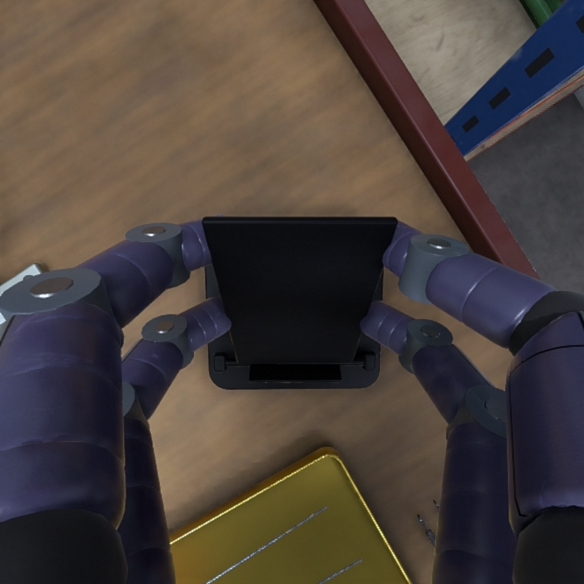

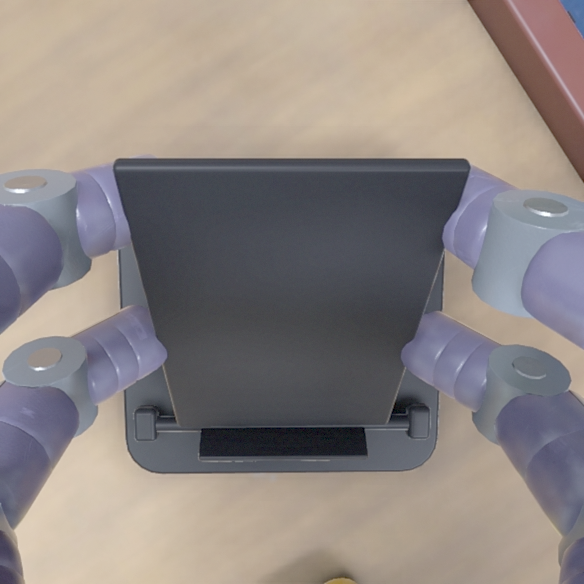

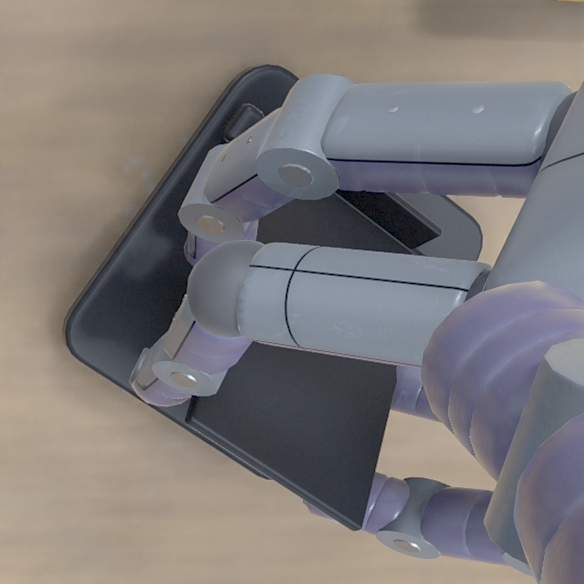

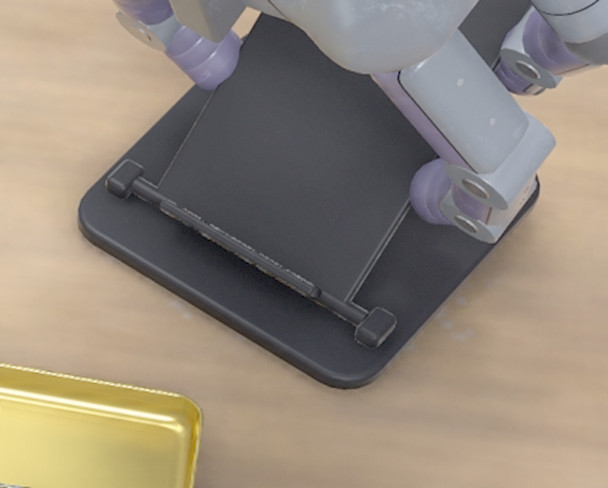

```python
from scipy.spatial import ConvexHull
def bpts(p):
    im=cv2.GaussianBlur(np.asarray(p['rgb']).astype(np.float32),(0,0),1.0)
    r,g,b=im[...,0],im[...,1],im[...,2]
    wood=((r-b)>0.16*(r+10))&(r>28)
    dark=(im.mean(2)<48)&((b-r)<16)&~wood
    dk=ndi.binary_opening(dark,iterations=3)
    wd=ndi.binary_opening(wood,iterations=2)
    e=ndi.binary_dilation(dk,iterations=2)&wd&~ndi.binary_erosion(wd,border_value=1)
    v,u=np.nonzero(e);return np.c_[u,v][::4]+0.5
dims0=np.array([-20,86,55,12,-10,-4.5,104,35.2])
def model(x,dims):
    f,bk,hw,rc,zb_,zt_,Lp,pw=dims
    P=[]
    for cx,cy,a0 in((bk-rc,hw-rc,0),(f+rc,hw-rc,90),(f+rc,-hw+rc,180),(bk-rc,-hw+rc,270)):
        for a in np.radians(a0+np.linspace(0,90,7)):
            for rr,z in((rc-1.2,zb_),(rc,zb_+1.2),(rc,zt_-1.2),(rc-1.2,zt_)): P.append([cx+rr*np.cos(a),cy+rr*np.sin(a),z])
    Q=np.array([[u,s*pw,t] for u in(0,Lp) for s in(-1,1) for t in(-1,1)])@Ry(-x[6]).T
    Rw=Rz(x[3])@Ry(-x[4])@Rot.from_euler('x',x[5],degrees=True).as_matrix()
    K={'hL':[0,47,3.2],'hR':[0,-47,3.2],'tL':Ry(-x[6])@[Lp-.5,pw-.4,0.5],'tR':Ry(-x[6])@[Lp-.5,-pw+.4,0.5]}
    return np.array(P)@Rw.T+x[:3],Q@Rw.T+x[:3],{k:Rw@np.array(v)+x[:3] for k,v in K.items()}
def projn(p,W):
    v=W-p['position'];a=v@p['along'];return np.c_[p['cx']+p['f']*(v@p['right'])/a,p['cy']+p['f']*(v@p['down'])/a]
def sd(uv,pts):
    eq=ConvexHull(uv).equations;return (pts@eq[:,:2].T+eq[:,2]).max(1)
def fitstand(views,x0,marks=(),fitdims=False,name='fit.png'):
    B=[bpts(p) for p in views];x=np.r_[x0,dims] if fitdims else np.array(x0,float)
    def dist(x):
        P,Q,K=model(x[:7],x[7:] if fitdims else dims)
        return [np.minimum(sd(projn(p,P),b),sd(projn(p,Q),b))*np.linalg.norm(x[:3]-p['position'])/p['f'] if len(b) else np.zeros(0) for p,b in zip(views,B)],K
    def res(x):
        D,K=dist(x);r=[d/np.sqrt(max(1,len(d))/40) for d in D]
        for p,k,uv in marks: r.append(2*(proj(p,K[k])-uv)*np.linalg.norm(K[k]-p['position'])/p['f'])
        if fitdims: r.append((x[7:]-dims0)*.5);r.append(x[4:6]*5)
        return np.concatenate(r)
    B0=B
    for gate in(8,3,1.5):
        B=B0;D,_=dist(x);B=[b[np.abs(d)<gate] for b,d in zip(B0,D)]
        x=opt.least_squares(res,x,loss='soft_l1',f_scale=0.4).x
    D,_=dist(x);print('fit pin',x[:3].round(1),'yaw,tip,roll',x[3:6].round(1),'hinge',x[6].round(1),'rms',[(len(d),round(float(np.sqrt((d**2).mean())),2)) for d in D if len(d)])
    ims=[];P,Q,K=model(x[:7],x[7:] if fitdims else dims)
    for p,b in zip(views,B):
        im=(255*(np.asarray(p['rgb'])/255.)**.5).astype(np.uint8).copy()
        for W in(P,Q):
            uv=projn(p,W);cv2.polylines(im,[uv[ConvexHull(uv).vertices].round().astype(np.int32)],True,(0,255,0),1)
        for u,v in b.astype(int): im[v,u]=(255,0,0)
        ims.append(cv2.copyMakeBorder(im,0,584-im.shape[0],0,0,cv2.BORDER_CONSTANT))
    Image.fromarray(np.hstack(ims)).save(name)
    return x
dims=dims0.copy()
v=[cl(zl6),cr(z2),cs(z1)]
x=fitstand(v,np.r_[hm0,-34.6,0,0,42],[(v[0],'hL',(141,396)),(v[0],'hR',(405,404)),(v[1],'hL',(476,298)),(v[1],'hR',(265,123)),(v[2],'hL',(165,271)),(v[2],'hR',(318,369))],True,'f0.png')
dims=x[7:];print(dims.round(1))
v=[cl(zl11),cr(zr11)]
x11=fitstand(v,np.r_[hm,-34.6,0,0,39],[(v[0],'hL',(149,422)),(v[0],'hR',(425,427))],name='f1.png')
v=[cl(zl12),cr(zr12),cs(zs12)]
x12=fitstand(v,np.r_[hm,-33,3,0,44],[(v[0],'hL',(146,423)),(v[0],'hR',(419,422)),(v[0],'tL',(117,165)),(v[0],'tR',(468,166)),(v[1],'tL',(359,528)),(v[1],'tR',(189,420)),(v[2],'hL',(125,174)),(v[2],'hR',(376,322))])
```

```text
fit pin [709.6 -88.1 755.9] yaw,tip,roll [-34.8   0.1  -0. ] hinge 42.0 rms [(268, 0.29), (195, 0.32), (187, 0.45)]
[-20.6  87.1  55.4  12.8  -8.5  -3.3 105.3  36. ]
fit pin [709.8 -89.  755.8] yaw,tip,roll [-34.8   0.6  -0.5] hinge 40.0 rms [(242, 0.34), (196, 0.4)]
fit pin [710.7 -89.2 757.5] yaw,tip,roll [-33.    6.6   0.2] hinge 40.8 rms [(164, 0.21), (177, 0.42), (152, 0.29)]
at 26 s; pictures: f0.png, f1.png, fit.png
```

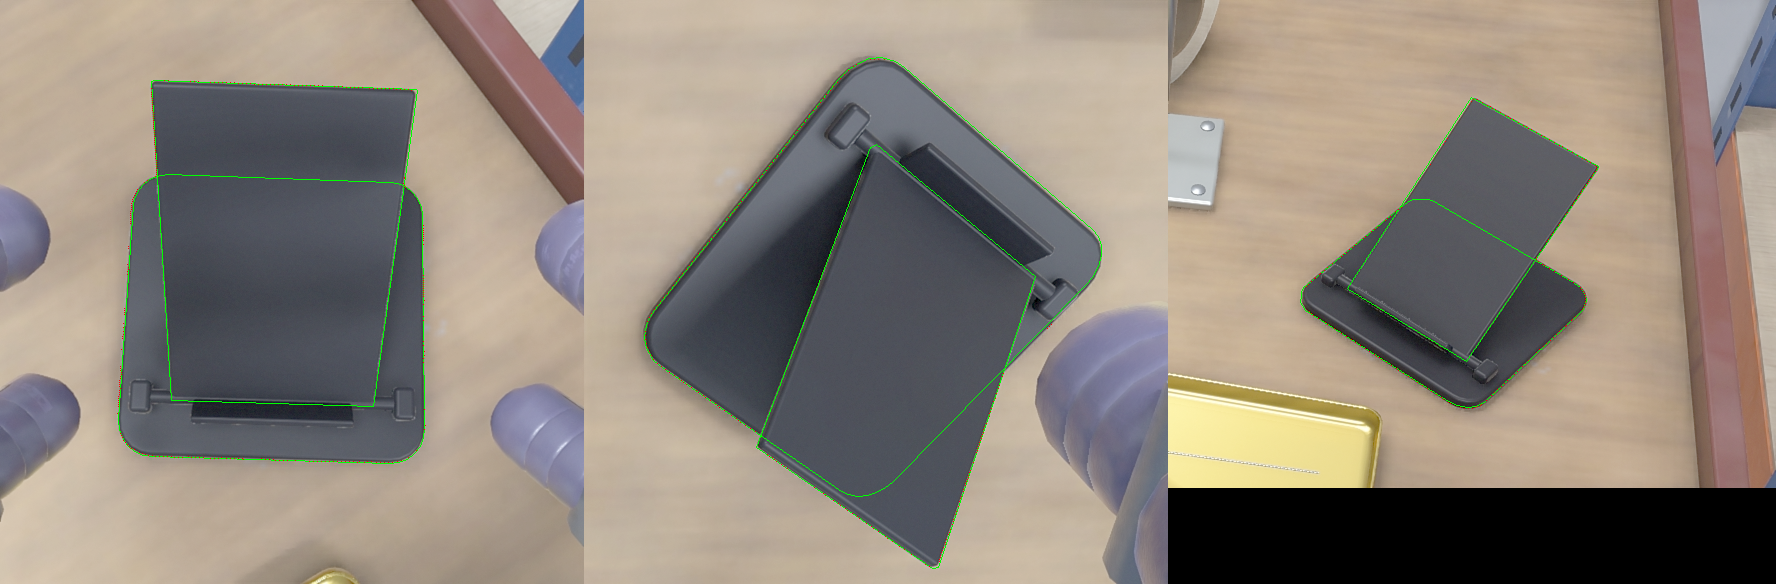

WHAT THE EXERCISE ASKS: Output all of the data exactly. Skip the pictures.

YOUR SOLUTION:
```python
from scipy.spatial import ConvexHull
def bpts(p):
    im=cv2.GaussianBlur(np.asarray(p['rgb']).astype(np.float32),(0,0),1.0)
    r,g,b=im[...,0],im[...,1],im[...,2]
    wood=((r-b)>0.16*(r+10))&(r>28)
    dark=(im.mean(2)<48)&((b-r)<16)&~wood
    dk=ndi.binary_opening(dark,iterations=3)
    wd=ndi.binary_opening(wood,iterations=2)
    e=ndi.binary_dilation(dk,iterations=2)&wd&~ndi.binary_erosion(wd,border_value=1)
    v,u=np.nonzero(e);return np.c_[u,v][::4]+0.5
dims0=np.array([-20,86,55,12,-10,-4.5,104,35.2])
def model(x,dims):
    f,bk,hw,rc,zb_,zt_,Lp,pw=dims
    P=[]
    for cx,cy,a0 in((bk-rc,hw-rc,0),(f+rc,hw-rc,90),(f+rc,-hw+rc,180),(bk-rc,-hw+rc,270)):
        for a in np.radians(a0+np.linspace(0,90,7)):
            for rr,z in((rc-1.2,zb_),(rc,zb_+1.2),(rc,zt_-1.2),(rc-1.2,zt_)): P.append([cx+rr*np.cos(a),cy+rr*np.sin(a),z])
    Q=np.array([[u,s*pw,t] for u in(0,Lp) for s in(-1,1) for t in(-1,1)])@Ry(-x[6]).T
    Rw=Rz(x[3])@Ry(-x[4])@Rot.from_euler('x',x[5],degrees=True).as_matrix()
    K={'hL':[0,47,3.2],'hR':[0,-47,3.2],'tL':Ry(-x[6])@[Lp-.5,pw-.4,0.5],'tR':Ry(-x[6])@[Lp-.5,-pw+.4,0.5]}
    return np.array(P)@Rw.T+x[:3],Q@Rw.T+x[:3],{k:Rw@np.array(v)+x[:3] for k,v in K.items()}
def projn(p,W):
    v=W-p['position'];a=v@p['along'];return np.c_[p['cx']+p['f']*(v@p['right'])/a,p['cy']+p['f']*(v@p['down'])/a]
def sd(uv,pts):
    eq=ConvexHull(uv).equations;return (pts@eq[:,:2].T+eq[:,2]).max(1)
def fitstand(views,x0,marks=(),fitdims=False,name='fit.png'):
    B=[bpts(p) for p in views];x=np.r_[x0,dims] if fitdims else np.array(x0,float)
    def dist(x):
        P,Q,K=model(x[:7],x[7:] if fitdims else dims)
        return [np.minimum(sd(projn(p,P),b),sd(projn(p,Q),b))*np.linalg.norm(x[:3]-p['position'])/p['f'] if len(b) else np.zeros(0) for p,b in zip(views,B)],K
    def res(x):
        D,K=dist(x);r=[d/np.sqrt(max(1,len(d))/40) for d in D]
        for p,k,uv in marks: r.append(2*(proj(p,K[k])-uv)*np.linalg.norm(K[k]-p['position'])/p['f'])
        if fitdims: r.append((x[7:]-dims0)*.5);r.append(x[4:6]*5)
        return np.concatenate(r)
    B0=B
    for gate in(8,3,1.5):
        B=B0;D,_=dist(x);B=[b[np.abs(d)<gate] for b,d in zip(B0,D)]
        x=opt.least_squares(res,x,loss='soft_l1',f_scale=0.4).x
    D,_=dist(x);print('fit pin',x[:3].round(1),'yaw,tip,roll',x[3:6].round(1),'hinge',x[6].round(1),'rms',[(len(d),round(float(np.sqrt((d**2).mean())),2)) for d in D if len(d)])
    ims=[];P,Q,K=model(x[:7],x[7:] if fitdims else dims)
    for p,b in zip(views,B):
        im=(255*(np.asarray(p['rgb'])/255.)**.5).astype(np.uint8).copy()
        for W in(P,Q):
            uv=projn(p,W);cv2.polylines(im,[uv[ConvexHull(uv).vertices].round().astype(np.int32)],True,(0,255,0),1)
        for u,v in b.astype(int): im[v,u]=(255,0,0)
        ims.append(cv2.copyMakeBorder(im,0,584-im.shape[0],0,0,cv2.BORDER_CONSTANT))
    Image.fromarray(np.hstack(ims)).save(name)
    return x
dims=dims0.copy()
v=[cl(zl6),cr(z2),cs(z1)]
x=fitstand(v,np.r_[hm0,-34.6,0,0,42],[(v[0],'hL',(141,396)),(v[0],'hR',(405,404)),(v[1],'hL',(476,298)),(v[1],'hR',(265,123)),(v[2],'hL',(165,271)),(v[2],'hR',(318,369))],True,'f0.png')
dims=x[7:];print(dims.round(1))
v=[cl(zl11),cr(zr11)]
x11=fitstand(v,np.r_[hm,-34.6,0,0,39],[(v[0],'hL',(149,422)),(v[0],'hR',(425,427))],name='f1.png')
v=[cl(zl12),cr(zr12),cs(zs12)]
x12=fitstand(v,np.r_[hm,-33,3,0,44],[(v[0],'hL',(146,423)),(v[0],'hR',(419,422)),(v[0],'tL',(117,165)),(v[0],'tR',(468,166)),(v[1],'tL',(359,528)),(v[1],'tR',(189,420)),(v[2],'hL',(125,174)),(v[2],'hR',(376,322))])
```

```text
fit pin [709.6 -88.1 755.9] yaw,tip,roll [-34.8   0.1  -0. ] hinge 42.0 rms [(268, 0.29), (195, 0.32), (187, 0.45)]
[-20.6  87.1  55.4  12.8  -8.5  -3.3 105.3  36. ]
fit pin [709.8 -89.  755.8] yaw,tip,roll [-34.8   0.6  -0.5] hinge 40.0 rms [(242, 0.34), (196, 0.4)]
fit pin [710.7 -89.2 757.5] yaw,tip,roll [-33.    6.6   0.2] hinge 40.8 rms [(164, 0.21), (177, 0.42), (152, 0.29)]
at 26 s; pictures: f0.png, f1.png, fit.png
```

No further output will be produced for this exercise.